The Senate confirmed Sams by voice vote on Thursday to lead the agency charged with preserving America’s national parks, monuments and historic sites.
The last confirmed director to permanently serve in the role was Jonathan Jarvis, who was nominated by President Barack Obama and retired in January 2017. NPS Deputy Director Shawn Benge has been temporarily filling the role.
Sams is a Tribal member of the Confederated Tribes of the Umatilla Indian Reservation, serving recently as its executive director. He is Cayuse and Walla Walla, with blood ties to the Yankton Sioux and Cocopah Peoples.
When the White House announced in August
its intent to nominate Sams as the head of the NPS, Interior Secretary Deb Haaland
, the US’ first Native American Cabinet secretary, said in a statement that the “diverse experience” Sams will bring to NPS “will be an incredible asset as we work to conserve and protect our national parks to make them more accessible for everyone.”
Although he has no prior experience working for NPS, Sams has spent years working in natural resource and conservation management and most recently sat on the Pacific Northwest Power and Conservation Council. He also served in the US Navy as an intelligence specialist.

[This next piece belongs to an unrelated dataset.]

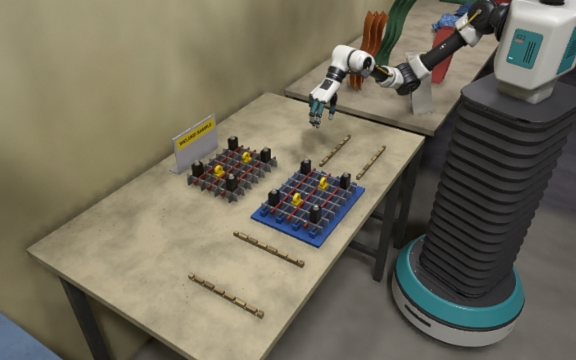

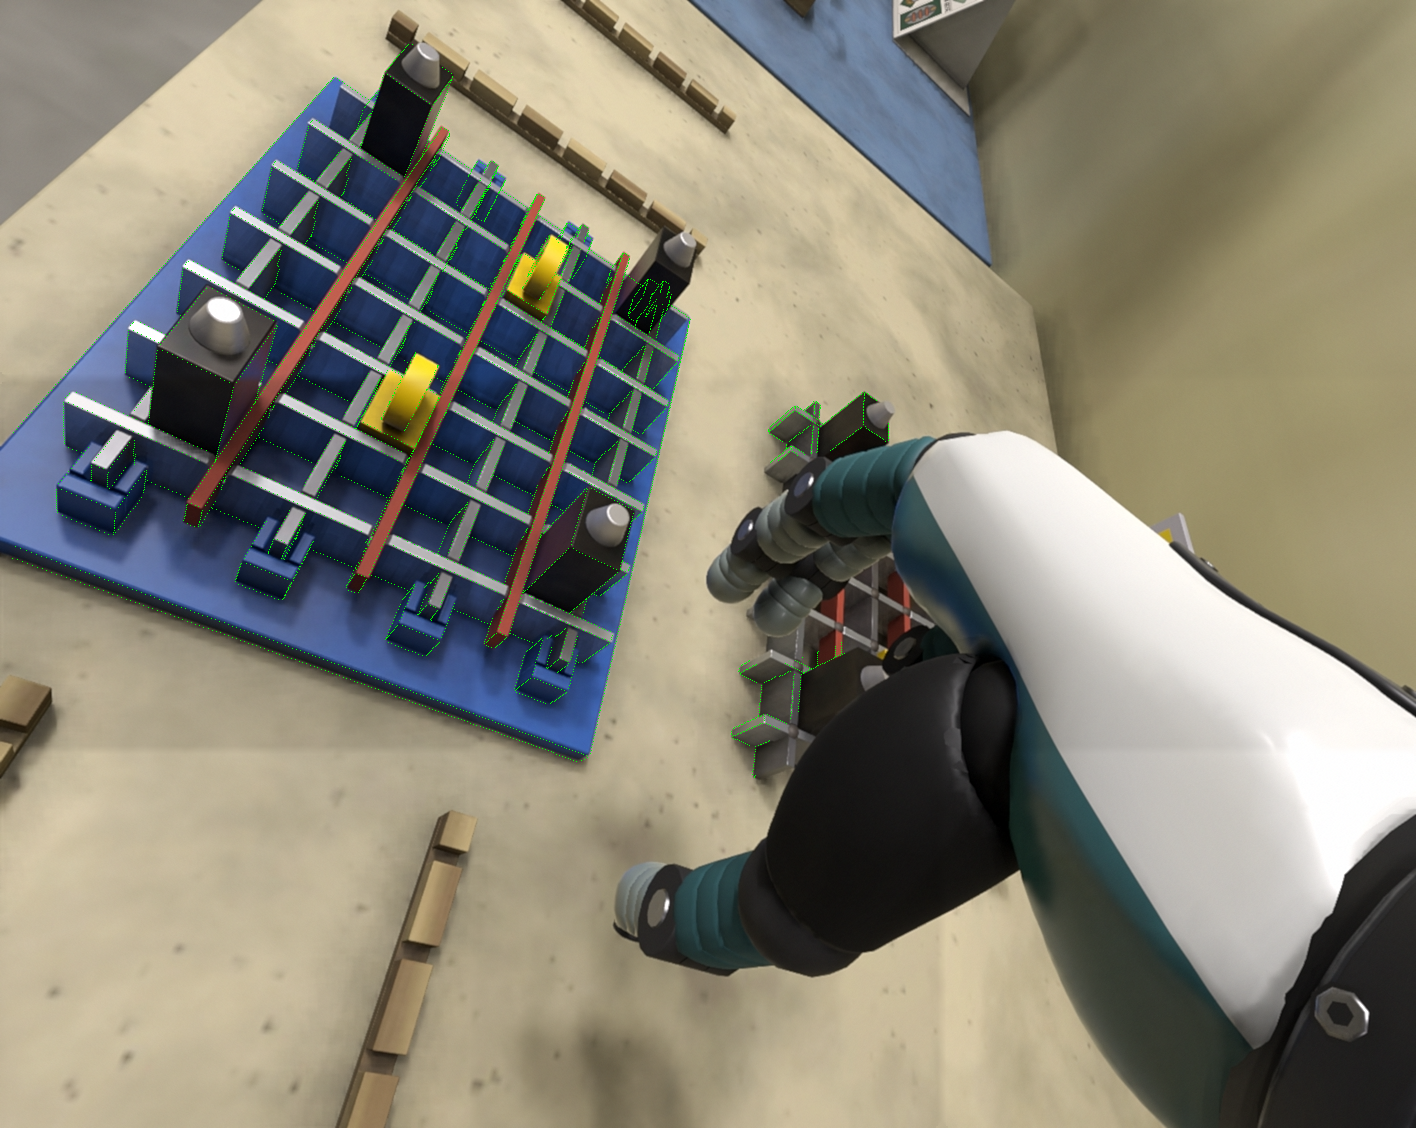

Sams will step into the role as the NPS deals with challenges that include a maintenance backlog, overcrowding at parks
, understaffing, and problems with widespread sexual harassment and gender discrimination
In his October confirmation hearing, Sams said he has “always had a zero-tolerance approach to harassment and will bring that to this position if confirmed.”
He’ll oversee an agency of roughly 20,000 employees and more than 279,000 volunteers who care for more than 85 million acres of land across the US that include national parks, monuments and the White House.
“The National Park Service is a very special agency with a timeless mission: to preserve resources and to inspire current and future generations. I am excited to lead that mission,” Sams said back in October.